From the NCR Archives: Why Sisters?

This story appears in the Selma feature series. View the full series.

Originally published in National Catholic Reporter
March 24, 1965

Why Sisters?

By NCR Editorial Staff

Even In The pluperfect North, not everybody is happy about the role played by clergy and religious in the Selma demonstrations. Diocesan papers across the country are getting indignant letters protesting their participation. In the chancery office at Kansas City, Mo., the device that receives and records telephone messages during off hours was jammed with verbal protests after the week end of the great Selma demonstration.

Most of these criticisms were so obviously racist and unchristian that they could be easily disregarded. They were similar to the postcard message received by one of the priests, which concluded with a prayer that he would “end up in hell with President Kennedy and the Rev. Reeb.”

For the Sisters, though, there was another kind of criticism. Many people apparently don’t believe that Sisters should be mixed up in things like this, that it isn’t proper for them.

Why sisters? That is their question.

There are many answers.

The most poignant was probably that expressed many times to Sisters by Negroes in Selma; “Sister, if you had been here last Sunday (when demonstrators were gassed and beaten) we wouldn’t have been hurt.”

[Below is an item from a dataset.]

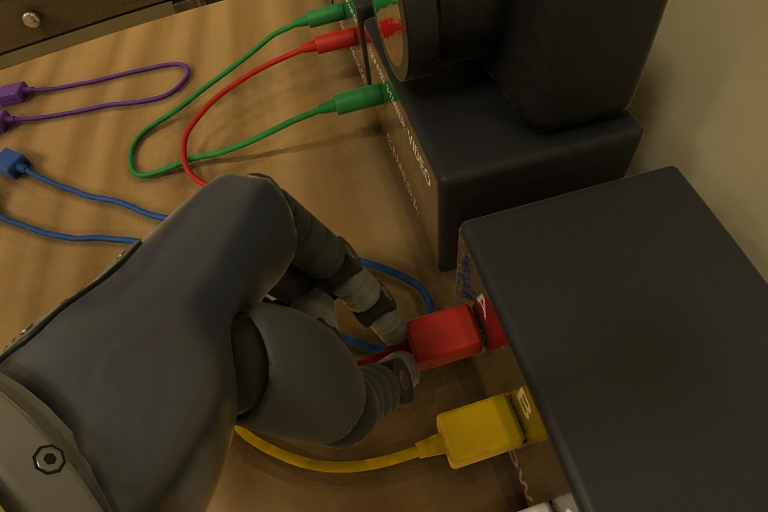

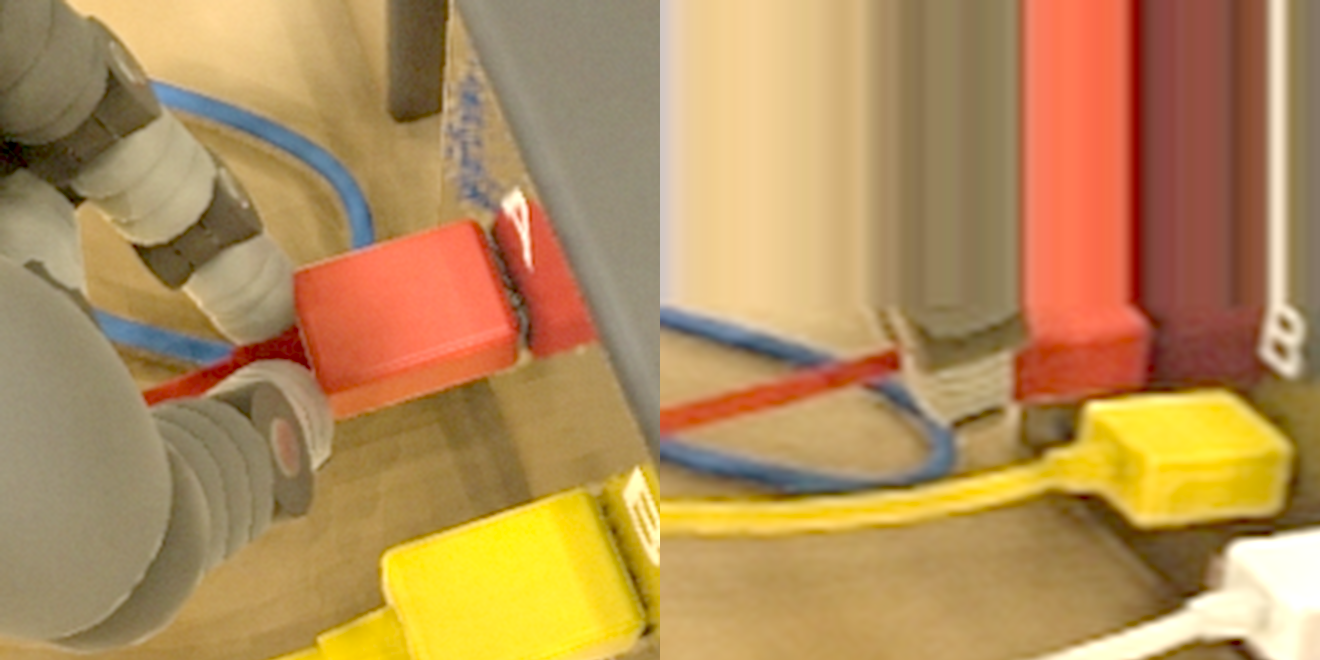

The appeal from Church leaders asking for the Sisters’ help stressed most heavily the role of the Sisters as peacemakers. Violence on the part of troopers and posse men, they said, would be unlikely with Sisters among the demonstrators. This proved to be true.

On Friday afternoon, when Martin Luther King’s leaders were in court at Montgomery, the Sisters also helped to calm restless student demonstrators agitating for action. Three of the Sisters were among those who talked to the group and helped ease the tension.

Statistics give another answer.

There are in the county in which Selma is located more than 15,000 Negroes of voting age – and only 600 of them registered. Of an eligible 14,400 whites there are 9,600 registered voters. In the neighboring counties of Wilcox and Lowndes, with populations that are about 75 per cent Negro, there is not one Negro registered.

In the face of such patent injustice, why not Sisters? They are Christians, committed to carry out the Lord’s command to love their neighbor. They are Americans aware that the denial of civic rights to any citizen is a threat to the rights of every citizen.  Finally, they are human persons and therefore concerned about human needs and human dignity. Why not Sisters?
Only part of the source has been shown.